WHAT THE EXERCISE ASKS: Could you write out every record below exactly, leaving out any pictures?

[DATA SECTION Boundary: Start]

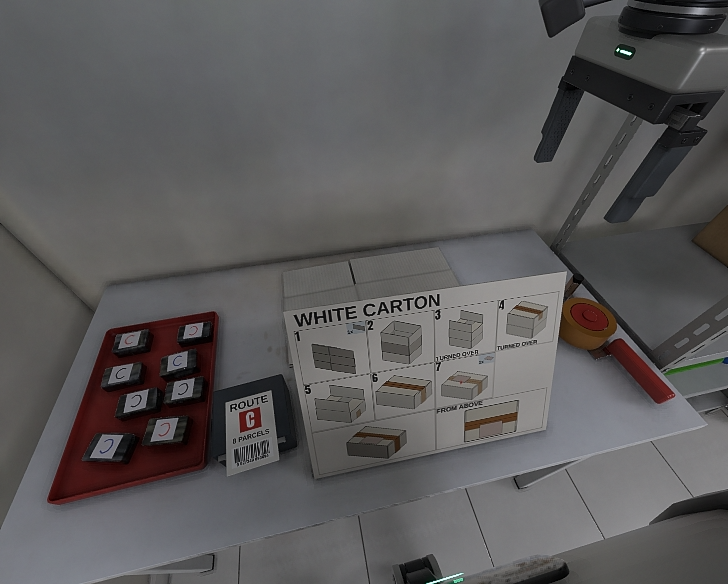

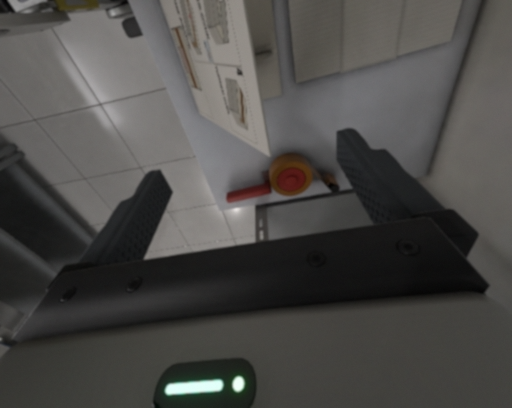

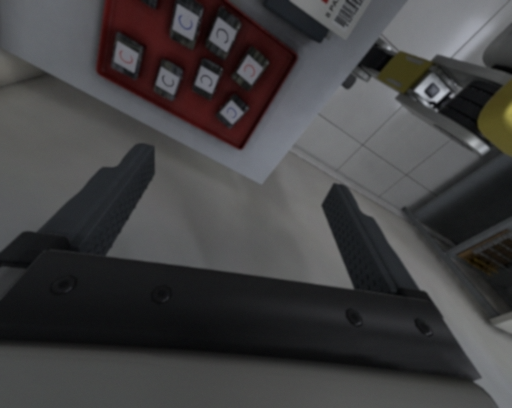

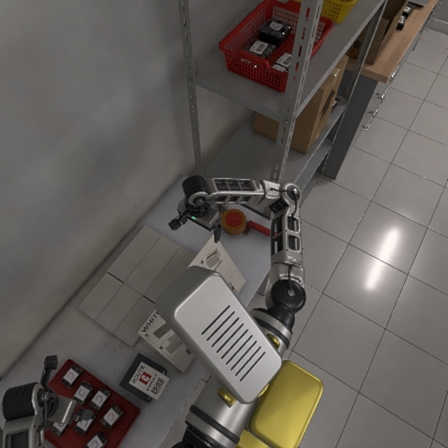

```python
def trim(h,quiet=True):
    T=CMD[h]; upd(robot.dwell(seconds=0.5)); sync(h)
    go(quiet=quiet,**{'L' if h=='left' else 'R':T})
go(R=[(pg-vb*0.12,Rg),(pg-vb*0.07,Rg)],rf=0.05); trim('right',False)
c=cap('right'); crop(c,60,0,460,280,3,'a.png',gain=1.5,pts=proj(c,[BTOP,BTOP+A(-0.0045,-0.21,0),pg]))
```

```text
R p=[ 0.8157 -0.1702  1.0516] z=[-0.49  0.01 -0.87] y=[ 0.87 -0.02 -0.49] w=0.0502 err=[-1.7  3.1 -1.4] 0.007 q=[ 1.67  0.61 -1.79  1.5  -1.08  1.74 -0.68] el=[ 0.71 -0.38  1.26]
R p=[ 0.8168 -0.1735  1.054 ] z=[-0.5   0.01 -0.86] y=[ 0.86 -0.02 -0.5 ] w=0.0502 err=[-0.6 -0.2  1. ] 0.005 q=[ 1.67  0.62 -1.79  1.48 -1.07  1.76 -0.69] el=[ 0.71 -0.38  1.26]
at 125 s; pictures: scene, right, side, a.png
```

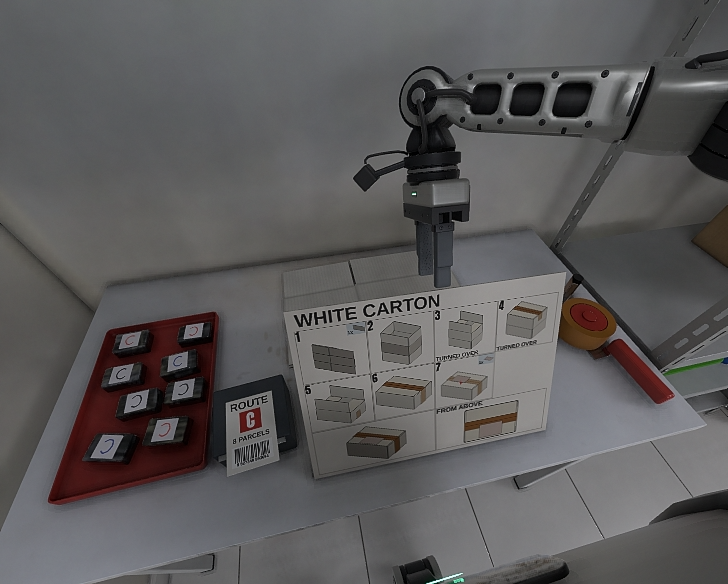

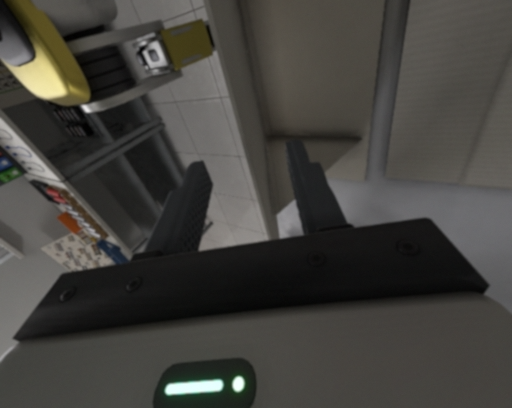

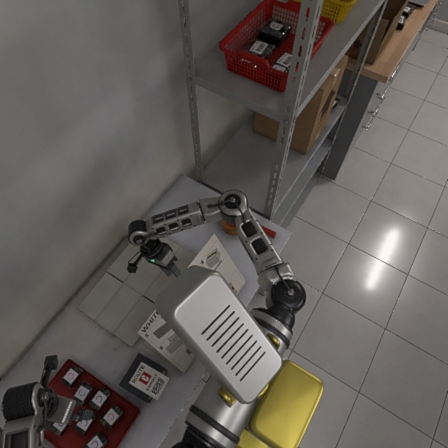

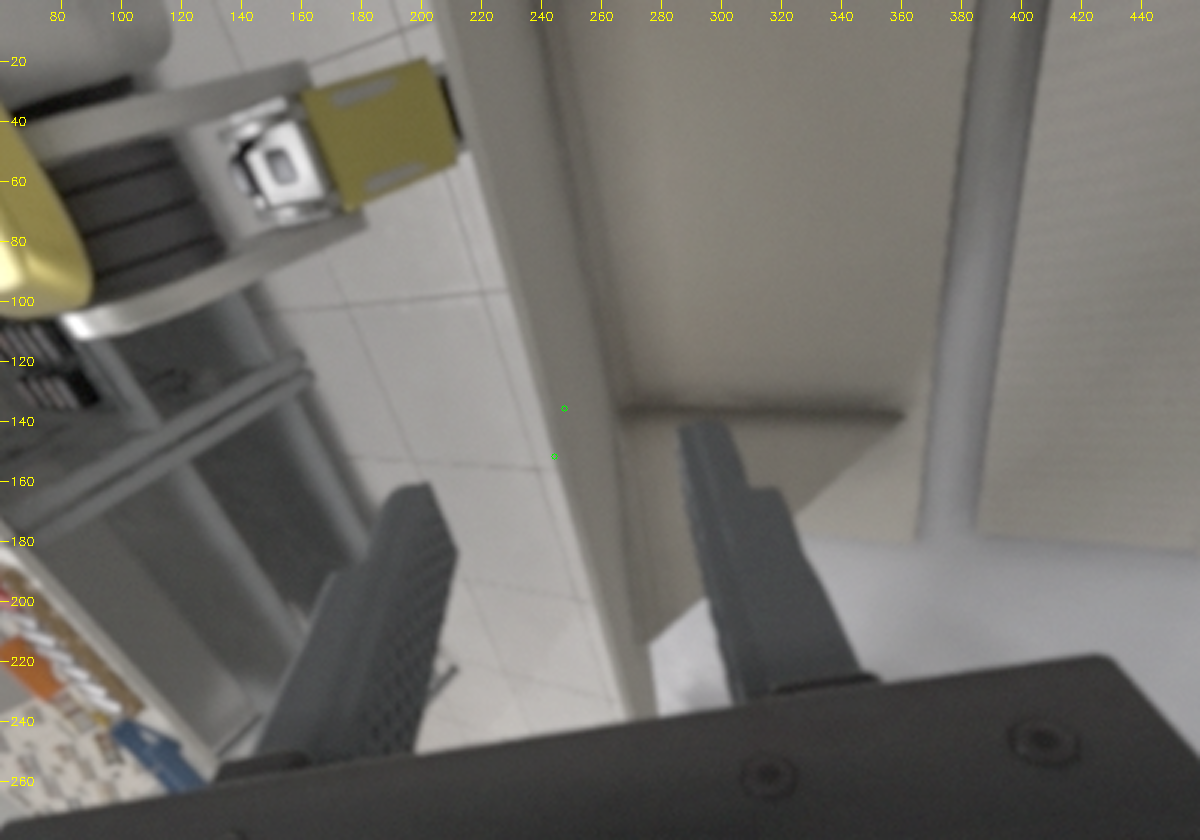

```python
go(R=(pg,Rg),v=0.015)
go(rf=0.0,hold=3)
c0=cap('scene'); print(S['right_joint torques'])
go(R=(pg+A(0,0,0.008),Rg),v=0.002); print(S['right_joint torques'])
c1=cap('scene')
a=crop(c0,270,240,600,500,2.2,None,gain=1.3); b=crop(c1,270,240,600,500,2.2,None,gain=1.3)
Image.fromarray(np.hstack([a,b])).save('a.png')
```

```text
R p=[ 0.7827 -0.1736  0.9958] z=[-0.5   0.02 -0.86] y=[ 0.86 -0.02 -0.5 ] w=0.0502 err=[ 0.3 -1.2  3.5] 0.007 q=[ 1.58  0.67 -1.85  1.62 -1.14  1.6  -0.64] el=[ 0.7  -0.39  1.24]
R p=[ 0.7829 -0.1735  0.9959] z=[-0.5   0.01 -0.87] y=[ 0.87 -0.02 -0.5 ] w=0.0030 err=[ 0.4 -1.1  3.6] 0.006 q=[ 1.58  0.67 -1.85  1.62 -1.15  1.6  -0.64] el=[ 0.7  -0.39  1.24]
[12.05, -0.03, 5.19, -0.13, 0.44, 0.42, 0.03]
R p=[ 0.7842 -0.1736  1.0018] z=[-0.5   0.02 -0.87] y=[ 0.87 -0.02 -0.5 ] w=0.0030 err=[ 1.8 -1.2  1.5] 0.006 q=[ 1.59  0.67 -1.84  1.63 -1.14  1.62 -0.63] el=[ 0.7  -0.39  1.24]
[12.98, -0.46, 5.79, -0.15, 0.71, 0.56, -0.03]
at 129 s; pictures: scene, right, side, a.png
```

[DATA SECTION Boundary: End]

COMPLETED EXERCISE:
```python
def trim(h,quiet=True):
    T=CMD[h]; upd(robot.dwell(seconds=0.5)); sync(h)
    go(quiet=quiet,**{'L' if h=='left' else 'R':T})
go(R=[(pg-vb*0.12,Rg),(pg-vb*0.07,Rg)],rf=0.05); trim('right',False)
c=cap('right'); crop(c,60,0,460,280,3,'a.png',gain=1.5,pts=proj(c,[BTOP,BTOP+A(-0.0045,-0.21,0),pg]))
```

```text
R p=[ 0.8157 -0.1702  1.0516] z=[-0.49  0.01 -0.87] y=[ 0.87 -0.02 -0.49] w=0.0502 err=[-1.7  3.1 -1.4] 0.007 q=[ 1.67  0.61 -1.79  1.5  -1.08  1.74 -0.68] el=[ 0.71 -0.38  1.26]
R p=[ 0.8168 -0.1735  1.054 ] z=[-0.5   0.01 -0.86] y=[ 0.86 -0.02 -0.5 ] w=0.0502 err=[-0.6 -0.2  1. ] 0.005 q=[ 1.67  0.62 -1.79  1.48 -1.07  1.76 -0.69] el=[ 0.71 -0.38  1.26]
at 125 s; pictures: scene, right, side, a.png
```





```python
go(R=(pg,Rg),v=0.015)
go(rf=0.0,hold=3)
c0=cap('scene'); print(S['right_joint torques'])
go(R=(pg+A(0,0,0.008),Rg),v=0.002); print(S['right_joint torques'])
c1=cap('scene')
a=crop(c0,270,240,600,500,2.2,None,gain=1.3); b=crop(c1,270,240,600,500,2.2,None,gain=1.3)
Image.fromarray(np.hstack([a,b])).save('a.png')
```

```text
R p=[ 0.7827 -0.1736  0.9958] z=[-0.5   0.02 -0.86] y=[ 0.86 -0.02 -0.5 ] w=0.0502 err=[ 0.3 -1.2  3.5] 0.007 q=[ 1.58  0.67 -1.85  1.62 -1.14  1.6  -0.64] el=[ 0.7  -0.39  1.24]
R p=[ 0.7829 -0.1735  0.9959] z=[-0.5   0.01 -0.87] y=[ 0.87 -0.02 -0.5 ] w=0.0030 err=[ 0.4 -1.1  3.6] 0.006 q=[ 1.58  0.67 -1.85  1.62 -1.15  1.6  -0.64] el=[ 0.7  -0.39  1.24]
[12.05, -0.03, 5.19, -0.13, 0.44, 0.42, 0.03]
R p=[ 0.7842 -0.1736  1.0018] z=[-0.5   0.02 -0.87] y=[ 0.87 -0.02 -0.5 ] w=0.0030 err=[ 1.8 -1.2  1.5] 0.006 q=[ 1.59  0.67 -1.84  1.63 -1.14  1.62 -0.63] el=[ 0.7  -0.39  1.24]
[12.98, -0.46, 5.79, -0.15, 0.71, 0.56, -0.03]
at 129 s; pictures: scene, right, side, a.png
```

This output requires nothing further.